| CANADA'S SOURCE FOR HUMOUR, PARODY, AND SATIRE
I bet you didn't know that Canadians love the Superbowl. Yes, we have the Grey Cup, and yes the British Columbia Lions were soundly defeated in Canada's "Big Game." But really, there is more hype with the American counterpart. And why not? There's 30 teams battling it out, compared to Canada's NINE. The game itself has its differences, but really I wouldn't care if there were three downs, four, or nine. Let's face it, the Yanks have the superior talent, better marketing, and cooler uniforms. You could argue with a Canadian Football League (CFL) fan all afternoon, and still not convince him that the NFL has a better game. Just try telling that to the ONE CFL team that doesn't get to make the playoffs.
THE
RANDOM STORY GENERATOR IS STILL PRODUCING Okay, I admit, there is no random story generator. I made that up. Much like most of the content you read on our web site. But would you believe how many people believe that what we write is true? Now I realize that the Internet is everywhere, and that everything on the Internet is true. "It's a fact!" But forgiving that statement, I try my best to make sure that the balance in our material tilts towards the incredibly unbelievable. Really, it should be enough that on every page we print "Canada's Source For Humour, Parody, And Satire." Nowhere on any page does it say "This is absolutely true!" Yet, every week I continue to receive emails from readers asking about the secrets to telekinesis, the keys to unlocking the bible, and wondering if it's true that beer makes you psychic. **I WISH**. People, please! This site is just for fun, like The Onion, The Weekly World News, and CNN. You're not supposed to believe it!
I
SURVIVED THE SLASHDOT OF 2003 Remember when your parents went to Reno, Las Vegas, or Hawaii, and when they came back all you got was that lousy t-shirt saying "My parents went to Hawaii and all they got me was this lousy t-shirt"? Well, that's not what I was thinking. I meant those t-shirts you bought that said "I Survived The Quake Of '90" or "I Survived Reagan". Well, I was considering getting some t-shirts that said "I Survived The Slashdotting of 2003". Why? Well, Slashdot is one of those uber-sites that destroys smaller websites with barely a nod. Kinda like that weird whale alien ship in Star Trek IV that was ready to wipe out Earth. It washes away everything that's in its path, not really meaning any harm or anything. I got Slashdotted on Thursday for the story What Should I Do If The Internet Goes Down?. It's a cute little piece that I knew would attract the favourable nerd demographic, but I hardly expected to get pounded with mega hits (mega meaning a whole lot).
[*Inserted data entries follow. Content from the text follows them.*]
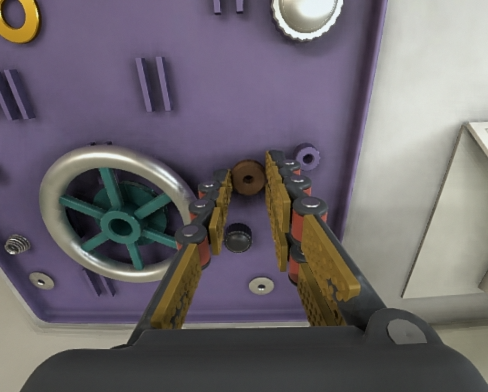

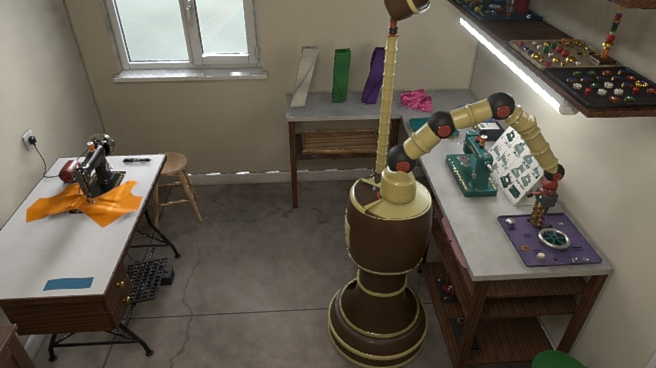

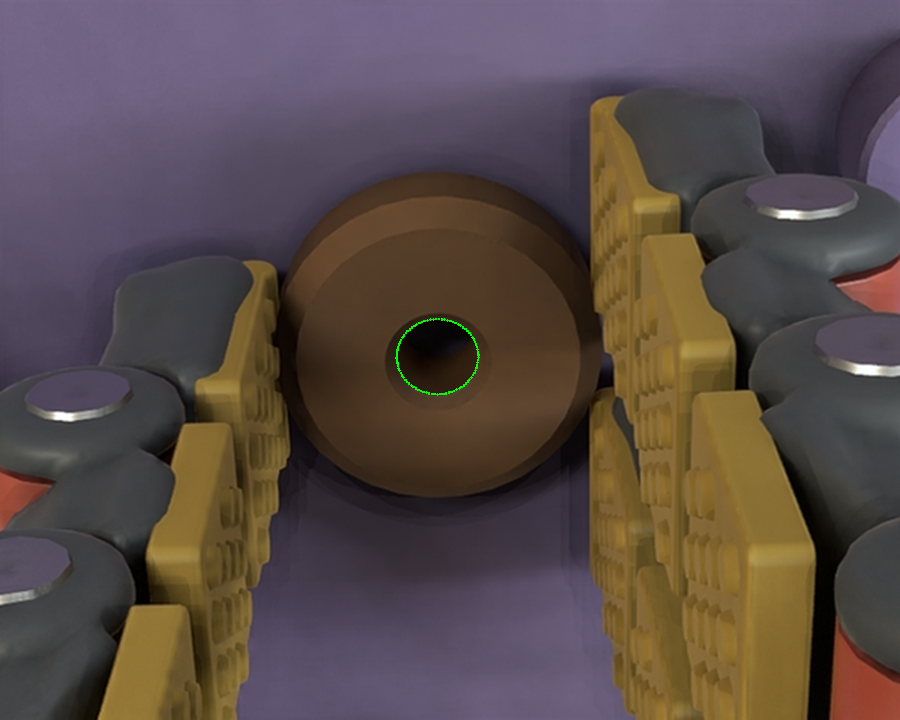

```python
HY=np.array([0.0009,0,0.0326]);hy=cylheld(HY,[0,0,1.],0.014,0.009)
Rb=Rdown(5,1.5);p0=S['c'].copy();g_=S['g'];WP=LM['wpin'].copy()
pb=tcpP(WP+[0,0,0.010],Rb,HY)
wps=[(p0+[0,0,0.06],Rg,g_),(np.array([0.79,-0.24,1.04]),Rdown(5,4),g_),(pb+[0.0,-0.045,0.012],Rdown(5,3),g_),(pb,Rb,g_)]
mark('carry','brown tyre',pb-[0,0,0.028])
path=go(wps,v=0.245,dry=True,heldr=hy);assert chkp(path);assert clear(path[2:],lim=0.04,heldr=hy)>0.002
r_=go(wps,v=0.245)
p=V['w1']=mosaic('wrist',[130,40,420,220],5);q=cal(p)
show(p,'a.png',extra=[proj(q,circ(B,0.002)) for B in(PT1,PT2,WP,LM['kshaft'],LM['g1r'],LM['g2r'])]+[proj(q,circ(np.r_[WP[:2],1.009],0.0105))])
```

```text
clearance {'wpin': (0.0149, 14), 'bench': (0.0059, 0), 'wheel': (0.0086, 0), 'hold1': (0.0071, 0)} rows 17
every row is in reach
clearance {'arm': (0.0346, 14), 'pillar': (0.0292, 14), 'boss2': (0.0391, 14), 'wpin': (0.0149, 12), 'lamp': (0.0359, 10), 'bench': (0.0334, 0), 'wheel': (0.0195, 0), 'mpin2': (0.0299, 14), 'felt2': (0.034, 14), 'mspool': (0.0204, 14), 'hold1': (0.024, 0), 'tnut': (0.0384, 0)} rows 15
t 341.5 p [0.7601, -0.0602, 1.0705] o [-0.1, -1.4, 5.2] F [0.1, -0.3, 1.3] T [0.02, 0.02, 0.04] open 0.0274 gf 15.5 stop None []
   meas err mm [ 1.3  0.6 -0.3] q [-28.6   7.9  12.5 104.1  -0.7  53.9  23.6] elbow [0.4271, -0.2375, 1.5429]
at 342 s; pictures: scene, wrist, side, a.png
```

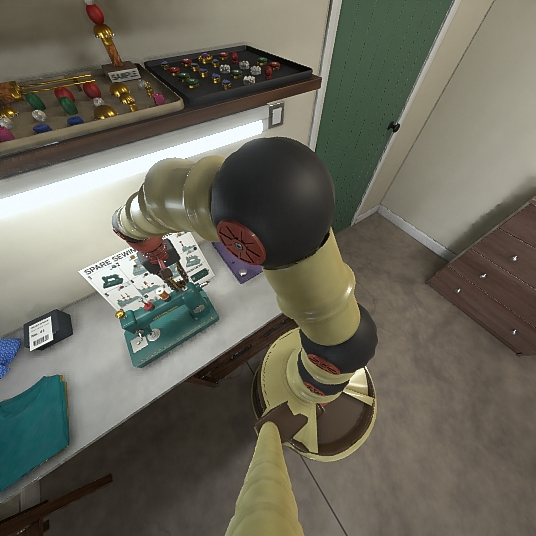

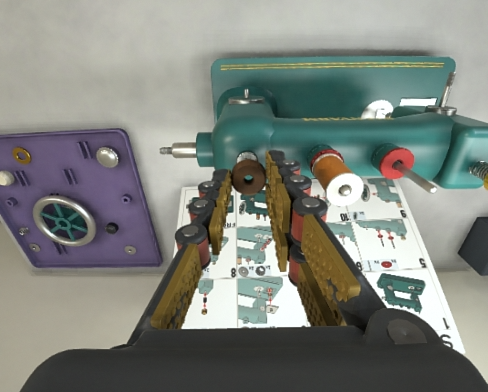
As far as I could tell, The Toque survived the onslaught, and the aftershock, and even today the mumblings and rumblings are still being felt. Well, I don't need any more t-shirts, but I'm grateful still that I survived. Thanks Slashdot for all the traffic, and thanks to all the weblogs for picking it up as well.
THE
CURSE OF THE CUB-BINO You probably think that because we live in Canada, we don't follow baseball. Or if we do, we turn off the televisions when the Blue Jays don't make the playoffs. I'm not sure there are any Expos fans, or if there are I haven't met any. In the states, you can liken it to the Clippers. Well, in the Great White North, we do watch baseball and its playoffs--we just flip back and forth between that and the hockey game, any hockey game. Yes, we feel sorry for the Cubs fan who goated his way into history. Yes, we feel sad for the Red Sox who couldn't win the World Series if they moved the Green Monster in from left field fifty feet and the other team had to bat left-handed. In Vancouver, the Western bureau offices of The Toque, we follow the Seattle Mariners, because it's more of a regional thing than a national thing. Plus, since Toronto is already the centre of the world, nay universe, they don't need any more encouragement. So this year, it's the Yankees who buy the World Series every year, or the Marlins who sell it after they win. Tough choice. What time is the Canucks game on?
ABHORING
AD-WHORING You've probably already noticed the text ads on most of The Toque's pages (but not all). I deliberated, I pondered, and I even thought: do I want to advertise on The Toque? I've never been a fan of banner ads (well, the real ones anyway), and animated gif's throw me into fits that threaten beer spillage--which is never condoned. We do make money from t-shirts, and from reprints, and we all have jobs, but after seeing Google's Adsense network, I thought that this couldn't be too bad of a thing. The ads that are appearing all seem to be relevant to the topic of the article/story, and they're less offensive than the enlargement emails I get in my mailbox every day. These ads are all text, and they happened to fit within our web structure without having to rearrange anything. Plus, too much white space can't be good for your monitors, eh? So, if you have an opinion on our semi-commercial look, let me know. If you wish to send me a really large cheque (not a novelty one), we can discuss it even further. In the meantime, I hope you take a moment to click on one or two of these ads, especially if you're looking for parrot food, dachshund accessories, or model gnome kits.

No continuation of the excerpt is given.